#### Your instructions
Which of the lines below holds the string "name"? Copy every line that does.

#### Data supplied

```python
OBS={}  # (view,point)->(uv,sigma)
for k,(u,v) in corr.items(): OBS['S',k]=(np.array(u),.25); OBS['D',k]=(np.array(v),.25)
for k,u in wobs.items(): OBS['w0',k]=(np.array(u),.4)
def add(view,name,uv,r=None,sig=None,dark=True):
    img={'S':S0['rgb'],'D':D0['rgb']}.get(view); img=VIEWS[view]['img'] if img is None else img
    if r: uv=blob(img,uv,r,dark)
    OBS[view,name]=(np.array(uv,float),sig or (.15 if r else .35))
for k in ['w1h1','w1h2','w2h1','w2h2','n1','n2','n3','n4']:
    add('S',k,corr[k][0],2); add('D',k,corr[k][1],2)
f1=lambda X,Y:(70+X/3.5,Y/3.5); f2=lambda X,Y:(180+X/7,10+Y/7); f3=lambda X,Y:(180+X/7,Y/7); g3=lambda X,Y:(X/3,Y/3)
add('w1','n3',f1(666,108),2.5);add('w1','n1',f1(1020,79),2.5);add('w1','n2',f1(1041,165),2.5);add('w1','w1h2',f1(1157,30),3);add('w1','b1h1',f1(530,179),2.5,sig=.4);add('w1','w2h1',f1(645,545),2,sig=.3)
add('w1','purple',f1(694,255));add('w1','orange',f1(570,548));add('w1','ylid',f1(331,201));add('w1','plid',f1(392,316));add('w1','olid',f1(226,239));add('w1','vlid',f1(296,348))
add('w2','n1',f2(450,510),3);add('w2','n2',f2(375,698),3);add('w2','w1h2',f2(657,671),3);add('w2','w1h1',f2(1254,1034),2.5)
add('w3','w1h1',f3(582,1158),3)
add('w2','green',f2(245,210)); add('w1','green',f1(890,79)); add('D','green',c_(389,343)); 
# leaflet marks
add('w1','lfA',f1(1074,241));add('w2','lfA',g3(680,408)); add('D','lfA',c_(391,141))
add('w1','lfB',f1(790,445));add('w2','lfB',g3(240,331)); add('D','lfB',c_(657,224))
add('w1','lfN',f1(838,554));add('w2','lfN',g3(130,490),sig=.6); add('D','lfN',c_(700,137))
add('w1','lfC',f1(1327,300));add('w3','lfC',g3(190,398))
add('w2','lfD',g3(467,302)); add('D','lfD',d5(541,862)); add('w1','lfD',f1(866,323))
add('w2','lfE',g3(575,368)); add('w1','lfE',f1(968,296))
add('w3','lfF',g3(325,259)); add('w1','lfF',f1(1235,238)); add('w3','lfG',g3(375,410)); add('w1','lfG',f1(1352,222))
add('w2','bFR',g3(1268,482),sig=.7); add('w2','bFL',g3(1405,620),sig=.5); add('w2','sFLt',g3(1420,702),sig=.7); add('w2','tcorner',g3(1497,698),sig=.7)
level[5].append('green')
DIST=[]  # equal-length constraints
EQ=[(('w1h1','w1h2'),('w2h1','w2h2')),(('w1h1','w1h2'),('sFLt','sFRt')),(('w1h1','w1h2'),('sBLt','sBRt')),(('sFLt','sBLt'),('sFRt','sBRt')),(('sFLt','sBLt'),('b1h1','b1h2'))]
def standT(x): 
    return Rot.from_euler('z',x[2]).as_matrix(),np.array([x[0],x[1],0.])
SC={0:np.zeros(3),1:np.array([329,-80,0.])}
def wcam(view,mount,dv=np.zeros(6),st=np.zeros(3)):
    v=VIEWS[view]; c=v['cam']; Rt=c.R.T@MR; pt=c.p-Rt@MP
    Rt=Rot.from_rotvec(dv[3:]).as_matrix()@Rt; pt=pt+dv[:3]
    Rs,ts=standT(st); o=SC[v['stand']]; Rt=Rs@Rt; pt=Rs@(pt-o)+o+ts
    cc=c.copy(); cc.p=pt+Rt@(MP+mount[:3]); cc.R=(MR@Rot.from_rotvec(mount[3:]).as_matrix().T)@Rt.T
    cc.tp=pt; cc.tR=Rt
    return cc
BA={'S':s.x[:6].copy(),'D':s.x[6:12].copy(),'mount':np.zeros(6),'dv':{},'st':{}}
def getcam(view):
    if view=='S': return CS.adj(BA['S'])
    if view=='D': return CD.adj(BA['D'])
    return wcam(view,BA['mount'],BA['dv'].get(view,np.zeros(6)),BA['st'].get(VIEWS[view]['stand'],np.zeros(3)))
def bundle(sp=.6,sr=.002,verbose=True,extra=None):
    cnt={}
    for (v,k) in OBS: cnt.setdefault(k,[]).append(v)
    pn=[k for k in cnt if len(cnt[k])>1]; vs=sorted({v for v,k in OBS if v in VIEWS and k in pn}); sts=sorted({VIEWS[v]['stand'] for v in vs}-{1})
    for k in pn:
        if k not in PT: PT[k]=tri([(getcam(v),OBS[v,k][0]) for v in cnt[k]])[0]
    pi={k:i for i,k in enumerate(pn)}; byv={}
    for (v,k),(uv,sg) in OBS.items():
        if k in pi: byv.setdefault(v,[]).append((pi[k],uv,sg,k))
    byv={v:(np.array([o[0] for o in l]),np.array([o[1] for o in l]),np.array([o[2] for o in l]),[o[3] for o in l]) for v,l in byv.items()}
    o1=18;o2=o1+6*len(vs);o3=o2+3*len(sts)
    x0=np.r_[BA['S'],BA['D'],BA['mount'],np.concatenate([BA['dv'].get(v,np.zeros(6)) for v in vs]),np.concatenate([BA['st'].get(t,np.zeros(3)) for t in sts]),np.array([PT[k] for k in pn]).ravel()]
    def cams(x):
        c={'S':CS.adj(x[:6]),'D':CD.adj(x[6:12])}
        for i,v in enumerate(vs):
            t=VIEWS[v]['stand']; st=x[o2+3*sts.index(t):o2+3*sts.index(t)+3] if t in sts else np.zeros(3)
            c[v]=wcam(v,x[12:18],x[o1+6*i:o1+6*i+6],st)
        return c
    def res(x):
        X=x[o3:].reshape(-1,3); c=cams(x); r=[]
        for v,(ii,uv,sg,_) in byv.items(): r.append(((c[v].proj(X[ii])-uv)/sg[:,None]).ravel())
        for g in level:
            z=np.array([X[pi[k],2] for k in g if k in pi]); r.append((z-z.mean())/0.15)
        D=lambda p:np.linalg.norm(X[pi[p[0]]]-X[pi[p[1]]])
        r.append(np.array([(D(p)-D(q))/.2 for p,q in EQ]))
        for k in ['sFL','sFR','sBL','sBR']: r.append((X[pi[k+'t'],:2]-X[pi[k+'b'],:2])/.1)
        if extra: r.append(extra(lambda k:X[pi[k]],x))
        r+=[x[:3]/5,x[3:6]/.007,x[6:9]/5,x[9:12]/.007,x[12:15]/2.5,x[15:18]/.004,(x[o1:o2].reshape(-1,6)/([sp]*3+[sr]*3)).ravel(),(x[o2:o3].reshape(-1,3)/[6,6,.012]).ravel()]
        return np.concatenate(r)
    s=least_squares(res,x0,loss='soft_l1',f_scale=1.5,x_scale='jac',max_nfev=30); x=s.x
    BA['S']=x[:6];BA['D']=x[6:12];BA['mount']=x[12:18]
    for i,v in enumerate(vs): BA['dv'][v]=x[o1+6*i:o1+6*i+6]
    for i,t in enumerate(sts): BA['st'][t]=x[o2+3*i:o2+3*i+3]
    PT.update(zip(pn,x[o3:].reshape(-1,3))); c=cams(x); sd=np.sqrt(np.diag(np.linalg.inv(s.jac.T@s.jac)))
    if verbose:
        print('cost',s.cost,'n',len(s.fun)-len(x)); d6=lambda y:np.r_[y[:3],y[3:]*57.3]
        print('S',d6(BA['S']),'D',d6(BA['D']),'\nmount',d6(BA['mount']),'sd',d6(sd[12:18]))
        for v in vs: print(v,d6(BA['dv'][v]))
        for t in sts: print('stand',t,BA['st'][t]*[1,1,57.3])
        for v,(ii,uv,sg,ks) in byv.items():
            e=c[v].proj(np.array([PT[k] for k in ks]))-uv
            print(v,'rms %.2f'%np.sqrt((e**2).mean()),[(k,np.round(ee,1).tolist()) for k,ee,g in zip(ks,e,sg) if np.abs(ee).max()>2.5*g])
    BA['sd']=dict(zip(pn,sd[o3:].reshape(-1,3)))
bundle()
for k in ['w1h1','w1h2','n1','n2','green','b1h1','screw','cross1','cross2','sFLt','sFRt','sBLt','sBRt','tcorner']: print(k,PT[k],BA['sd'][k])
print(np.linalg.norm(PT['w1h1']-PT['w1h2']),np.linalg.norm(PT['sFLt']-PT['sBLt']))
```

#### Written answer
def add(view,name,uv,r=None,sig=None,dark=True):
    OBS[view,name]=(np.array(uv,float),sig or (.15 if r else .35))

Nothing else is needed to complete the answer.